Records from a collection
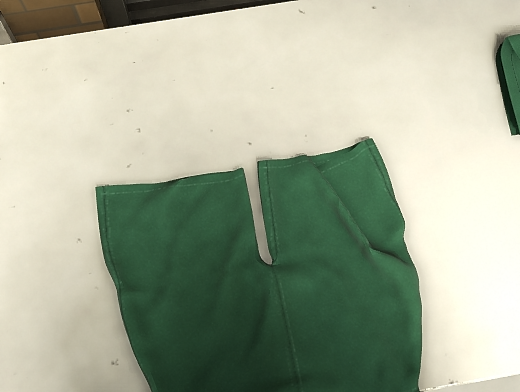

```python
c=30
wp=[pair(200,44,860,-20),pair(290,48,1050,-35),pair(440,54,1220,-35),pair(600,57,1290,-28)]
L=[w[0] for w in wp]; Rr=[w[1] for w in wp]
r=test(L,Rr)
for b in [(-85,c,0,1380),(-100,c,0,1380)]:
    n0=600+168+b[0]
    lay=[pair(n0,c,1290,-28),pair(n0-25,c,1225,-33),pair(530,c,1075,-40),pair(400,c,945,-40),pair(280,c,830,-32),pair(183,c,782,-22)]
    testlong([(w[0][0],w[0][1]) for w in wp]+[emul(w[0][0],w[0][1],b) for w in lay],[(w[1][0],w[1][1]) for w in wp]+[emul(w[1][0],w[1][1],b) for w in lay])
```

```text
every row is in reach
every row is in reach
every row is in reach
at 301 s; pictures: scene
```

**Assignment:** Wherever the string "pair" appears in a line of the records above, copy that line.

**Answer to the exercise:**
wp=[pair(200,44,860,-20),pair(290,48,1050,-35),pair(440,54,1220,-35),pair(600,57,1290,-28)]
    lay=[pair(n0,c,1290,-28),pair(n0-25,c,1225,-33),pair(530,c,1075,-40),pair(400,c,945,-40),pair(280,c,830,-32),pair(183,c,782,-22)]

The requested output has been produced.